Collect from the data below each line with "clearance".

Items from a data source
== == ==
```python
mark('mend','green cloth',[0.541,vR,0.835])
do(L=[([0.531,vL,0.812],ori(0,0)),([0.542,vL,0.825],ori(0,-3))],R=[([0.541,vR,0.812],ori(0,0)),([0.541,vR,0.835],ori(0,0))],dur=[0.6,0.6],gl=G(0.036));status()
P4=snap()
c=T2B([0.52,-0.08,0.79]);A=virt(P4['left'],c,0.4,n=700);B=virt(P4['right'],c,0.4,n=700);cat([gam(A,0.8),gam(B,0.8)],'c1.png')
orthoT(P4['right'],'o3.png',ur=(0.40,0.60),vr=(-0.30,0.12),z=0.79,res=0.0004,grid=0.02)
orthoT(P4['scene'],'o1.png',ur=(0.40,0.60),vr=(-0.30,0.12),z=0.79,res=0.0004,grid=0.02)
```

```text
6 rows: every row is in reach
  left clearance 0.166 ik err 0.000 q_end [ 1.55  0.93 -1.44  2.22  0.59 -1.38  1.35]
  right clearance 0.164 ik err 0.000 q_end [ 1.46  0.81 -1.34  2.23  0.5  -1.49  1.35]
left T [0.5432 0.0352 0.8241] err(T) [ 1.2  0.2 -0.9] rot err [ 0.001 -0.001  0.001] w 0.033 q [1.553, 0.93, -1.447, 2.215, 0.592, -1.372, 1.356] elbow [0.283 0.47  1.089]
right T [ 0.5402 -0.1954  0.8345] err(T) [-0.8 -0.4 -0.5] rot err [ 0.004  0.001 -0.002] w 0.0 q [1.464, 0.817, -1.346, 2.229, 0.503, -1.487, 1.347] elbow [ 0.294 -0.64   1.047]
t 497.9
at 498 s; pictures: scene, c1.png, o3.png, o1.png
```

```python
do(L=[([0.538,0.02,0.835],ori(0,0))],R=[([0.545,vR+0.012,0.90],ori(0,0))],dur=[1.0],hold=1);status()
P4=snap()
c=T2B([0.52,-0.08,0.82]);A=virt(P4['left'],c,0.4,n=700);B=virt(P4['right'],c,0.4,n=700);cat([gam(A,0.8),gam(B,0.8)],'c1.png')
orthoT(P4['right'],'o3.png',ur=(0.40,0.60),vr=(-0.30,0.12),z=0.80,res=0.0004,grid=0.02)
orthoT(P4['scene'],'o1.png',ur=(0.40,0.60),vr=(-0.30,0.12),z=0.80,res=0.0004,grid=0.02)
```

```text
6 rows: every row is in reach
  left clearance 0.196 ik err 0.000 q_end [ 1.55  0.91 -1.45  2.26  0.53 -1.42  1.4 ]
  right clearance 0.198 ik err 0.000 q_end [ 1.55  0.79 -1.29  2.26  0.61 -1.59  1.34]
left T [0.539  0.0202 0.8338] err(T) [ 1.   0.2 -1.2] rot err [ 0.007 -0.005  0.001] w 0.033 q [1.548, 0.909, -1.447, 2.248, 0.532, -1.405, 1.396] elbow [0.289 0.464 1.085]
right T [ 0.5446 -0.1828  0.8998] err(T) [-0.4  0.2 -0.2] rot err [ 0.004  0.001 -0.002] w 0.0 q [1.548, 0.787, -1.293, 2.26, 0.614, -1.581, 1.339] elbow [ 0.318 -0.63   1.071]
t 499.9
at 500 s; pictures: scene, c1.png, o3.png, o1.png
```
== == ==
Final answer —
  left clearance 0.166 ik err 0.000 q_end [ 1.55  0.93 -1.44  2.22  0.59 -1.38  1.35]
  right clearance 0.164 ik err 0.000 q_end [ 1.46  0.81 -1.34  2.23  0.5  -1.49  1.35]
  left clearance 0.196 ik err 0.000 q_end [ 1.55  0.91 -1.45  2.26  0.53 -1.42  1.4 ]
  right clearance 0.198 ik err 0.000 q_end [ 1.55  0.79 -1.29  2.26  0.61 -1.59  1.34]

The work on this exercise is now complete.